摘要:
在浅草寺前面的小街上,人潮汹涌,人们忙着上香祈愿,置办年货,品尝小吃。街上有声音,但不太大,一种有日本特色的、安静的嘈杂。
在一家小店,老板娘在帮我包装八双筷子——那些像艺术品一样的小可爱,我给朋友们捎的小礼物。
和服,偏瘦身材,云髻高耸,已届中年。她半生不熟的中文从笑意里递出:“你们是中国人吗?”
“是啊。

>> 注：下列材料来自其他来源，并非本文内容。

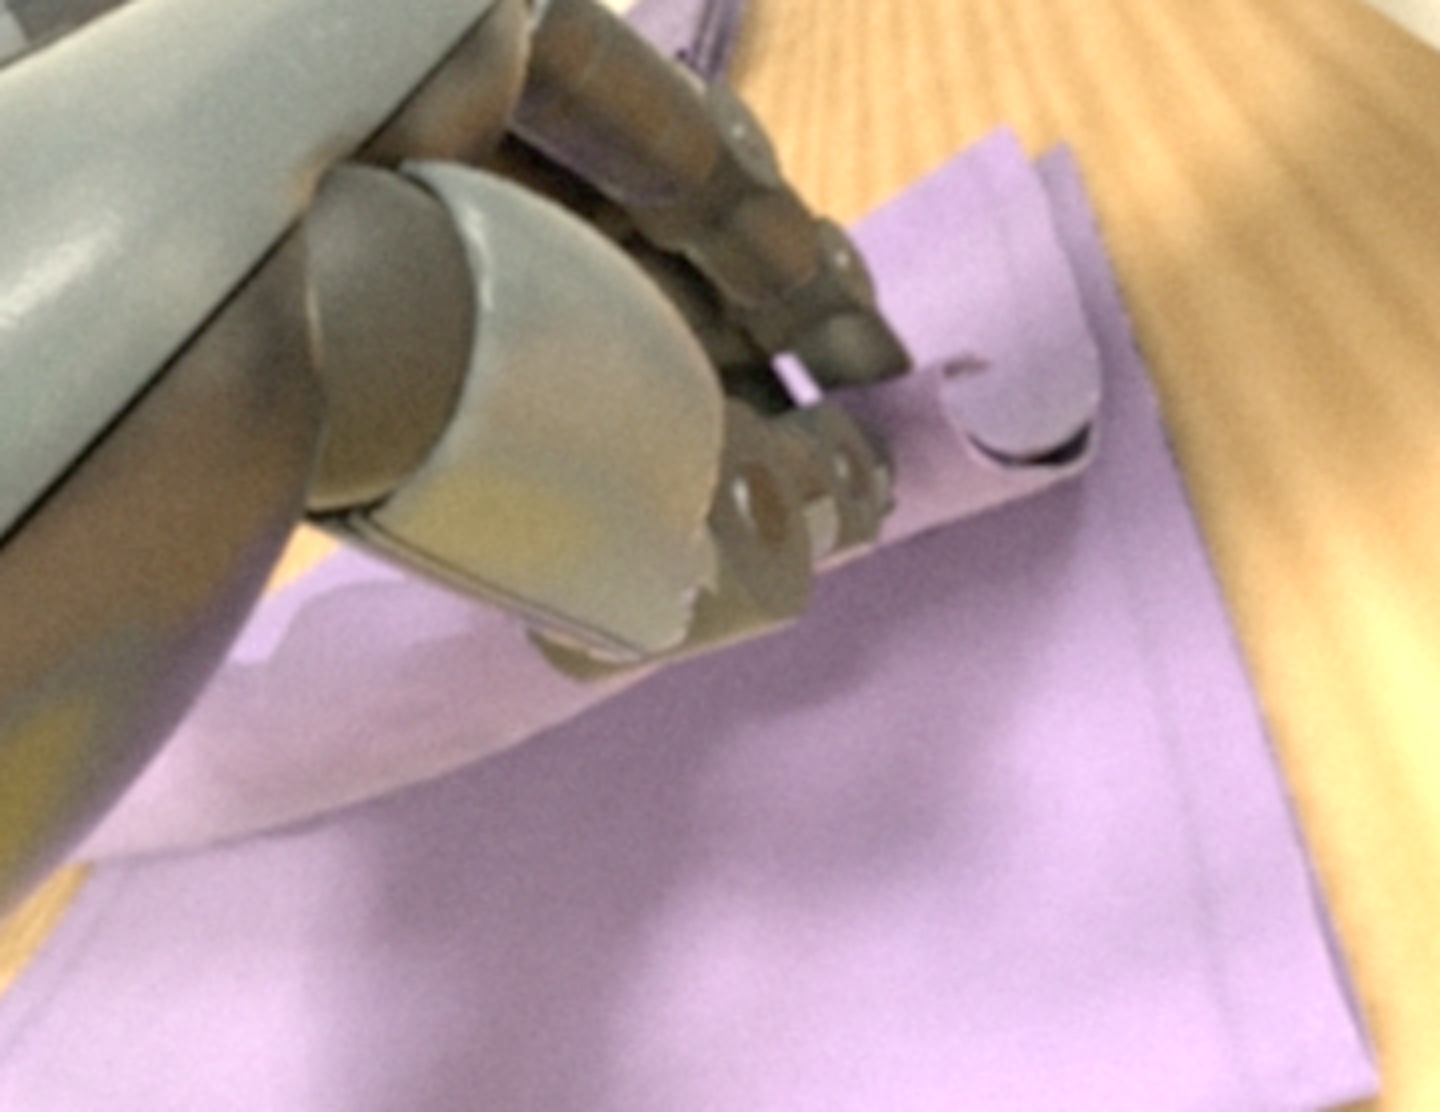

”
“觉得日本怎么样?”
“非常好,Very very good!”我的英语早已荒疏,不知道这句回答是否符合语法。
但她显然明白我的意思:“唉呀,那真是太好了!”
连她身旁的一个店员都笑起来。
一句实话,宾主尽欢。
我原想再加一句:“到了日本,我简直受不了祖国了!”但我怕她理解不了中国式玩笑。
纵然受不了,祖国还是祖国,只要汉语还在,只要黄河长江还在,只要王羲之的书法吴道子的画李白杜甫的诗苏东坡辛弃疾的词曹雪芹的《红楼梦》金庸的《笑傲江湖》还在,我就会安安心心结结实实地做我的中国人。
但是,骨子里的爱,也无法超越身外的诸多不满、不爽、不如意。
爱之切,责之深。
短短七天,从大阪经过富士山一路到东京,再从东京路经京都返回大阪,然后飞回深圳,来去匆匆,走马观花,眼底心头,马也非马,花也非花,深入了解是绝对谈不上的;但已经足够震撼,足够让我嫉妒;我担心,如果深入了解之后,可能会更震撼,更嫉妒。